– Я курю крепкие.

Это был суровый, молчаливый мужчина с татуированными руками, вероятно, ему пришлось немало побродить по свету в поисках работы. Среди фигурок татуировки попадались и надписи. Ирине удалось прочесть одну из них: «Bahia, 1934». Она подумала: «Романтика бродячих бунтарей… Наверное, Павел внушил этому типу коммунистические идеи где-нибудь в Южной Америке». Ирина попробовала узнать у него о Павле, но безуспешно. Унтер-офицер отделывался односложными ответами. Наконец она потеряла терпение и сказала:

– Я невестка товарища Морева… Укрывала его в своей вилле.

Он ответил с непроницаемым равнодушием:

– Знаю.

Она обиженно умолкла и уже не заговаривала с ним. Автомобиль спустился на равнину. Мимо них по грязному шоссе мчались военные машины с американскими, английскими и советскими флажками. Над побуревшим жнивьем с тоскливым карканьем кружили стаи ворон. Ирина курила сигарету за сигаретой, а служанка дремала, судорожно сжимая чемоданчик с драгоценностями.

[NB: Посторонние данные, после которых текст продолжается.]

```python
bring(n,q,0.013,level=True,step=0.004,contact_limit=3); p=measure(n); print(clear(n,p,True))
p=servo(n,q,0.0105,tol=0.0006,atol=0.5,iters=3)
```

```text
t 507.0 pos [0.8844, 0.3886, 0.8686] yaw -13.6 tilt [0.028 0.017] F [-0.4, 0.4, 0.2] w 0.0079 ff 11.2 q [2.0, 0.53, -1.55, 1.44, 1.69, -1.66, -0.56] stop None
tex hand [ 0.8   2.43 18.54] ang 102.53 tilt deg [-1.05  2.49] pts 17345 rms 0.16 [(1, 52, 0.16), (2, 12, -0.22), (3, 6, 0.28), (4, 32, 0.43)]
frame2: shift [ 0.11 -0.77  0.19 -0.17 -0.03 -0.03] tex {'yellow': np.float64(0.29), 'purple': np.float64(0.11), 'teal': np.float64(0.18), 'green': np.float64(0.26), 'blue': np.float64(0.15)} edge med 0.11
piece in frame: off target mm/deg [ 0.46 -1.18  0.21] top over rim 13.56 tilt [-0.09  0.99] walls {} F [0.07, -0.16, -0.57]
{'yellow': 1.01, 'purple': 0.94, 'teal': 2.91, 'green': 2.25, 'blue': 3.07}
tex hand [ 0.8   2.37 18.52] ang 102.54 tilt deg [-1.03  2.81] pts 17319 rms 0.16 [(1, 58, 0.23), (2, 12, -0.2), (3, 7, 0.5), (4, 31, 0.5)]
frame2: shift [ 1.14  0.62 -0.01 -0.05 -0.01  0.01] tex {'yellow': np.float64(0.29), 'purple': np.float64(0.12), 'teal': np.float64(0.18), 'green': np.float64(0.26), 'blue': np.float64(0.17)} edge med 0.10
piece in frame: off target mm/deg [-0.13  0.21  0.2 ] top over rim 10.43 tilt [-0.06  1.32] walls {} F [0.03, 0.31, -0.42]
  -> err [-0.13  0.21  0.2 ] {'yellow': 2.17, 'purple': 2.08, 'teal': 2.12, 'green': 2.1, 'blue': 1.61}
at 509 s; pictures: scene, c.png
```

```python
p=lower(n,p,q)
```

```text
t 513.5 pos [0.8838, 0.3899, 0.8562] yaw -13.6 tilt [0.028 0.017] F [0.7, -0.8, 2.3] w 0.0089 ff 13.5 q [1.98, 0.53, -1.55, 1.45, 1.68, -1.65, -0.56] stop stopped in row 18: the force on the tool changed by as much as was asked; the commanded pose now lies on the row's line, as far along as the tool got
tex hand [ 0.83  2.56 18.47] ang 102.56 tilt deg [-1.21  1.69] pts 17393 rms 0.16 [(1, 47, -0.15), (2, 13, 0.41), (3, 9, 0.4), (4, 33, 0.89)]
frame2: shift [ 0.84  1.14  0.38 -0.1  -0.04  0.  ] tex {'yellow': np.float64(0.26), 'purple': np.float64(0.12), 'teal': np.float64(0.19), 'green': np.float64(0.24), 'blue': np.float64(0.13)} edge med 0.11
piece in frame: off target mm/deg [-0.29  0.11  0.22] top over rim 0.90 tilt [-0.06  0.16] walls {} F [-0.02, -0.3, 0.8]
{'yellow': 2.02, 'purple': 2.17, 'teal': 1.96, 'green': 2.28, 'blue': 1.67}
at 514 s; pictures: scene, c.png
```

В Софии машина ненадолго задержалась у Орлова моста. Русская девушка в сапожках, военной форме и пилотке регулировала движение на перекрестке. По бульвару Евлогия Георгиева, сотрясая мостовую, с грохотом проходила колонна советских танков. Никогда еще Ирине не приходилось видеть такие тяжелые и огромные машины. Броня у них была расписана тигровыми полосами камуфляжа, а из стальных башен торчали орудийные стволы и высовывались забрызганные грязью и маслом танкисты. Весной сорок первого года по этим улицам проходили немецкие танки, а бездельники и гулящие девки бросали им цветы. Сейчас стояла осень, моросил дождь, танки теперь шли советские, и рабочие приветствовали их поднятыми кулаками. Колесо истории беспощадно повернулось на сто восемьдесят градусов и раздавило мир «Никотианы» и Германского папиросного концерна. Ирина вдруг вспомнила поручика танковых войск Ценкера и покраснела от стыда.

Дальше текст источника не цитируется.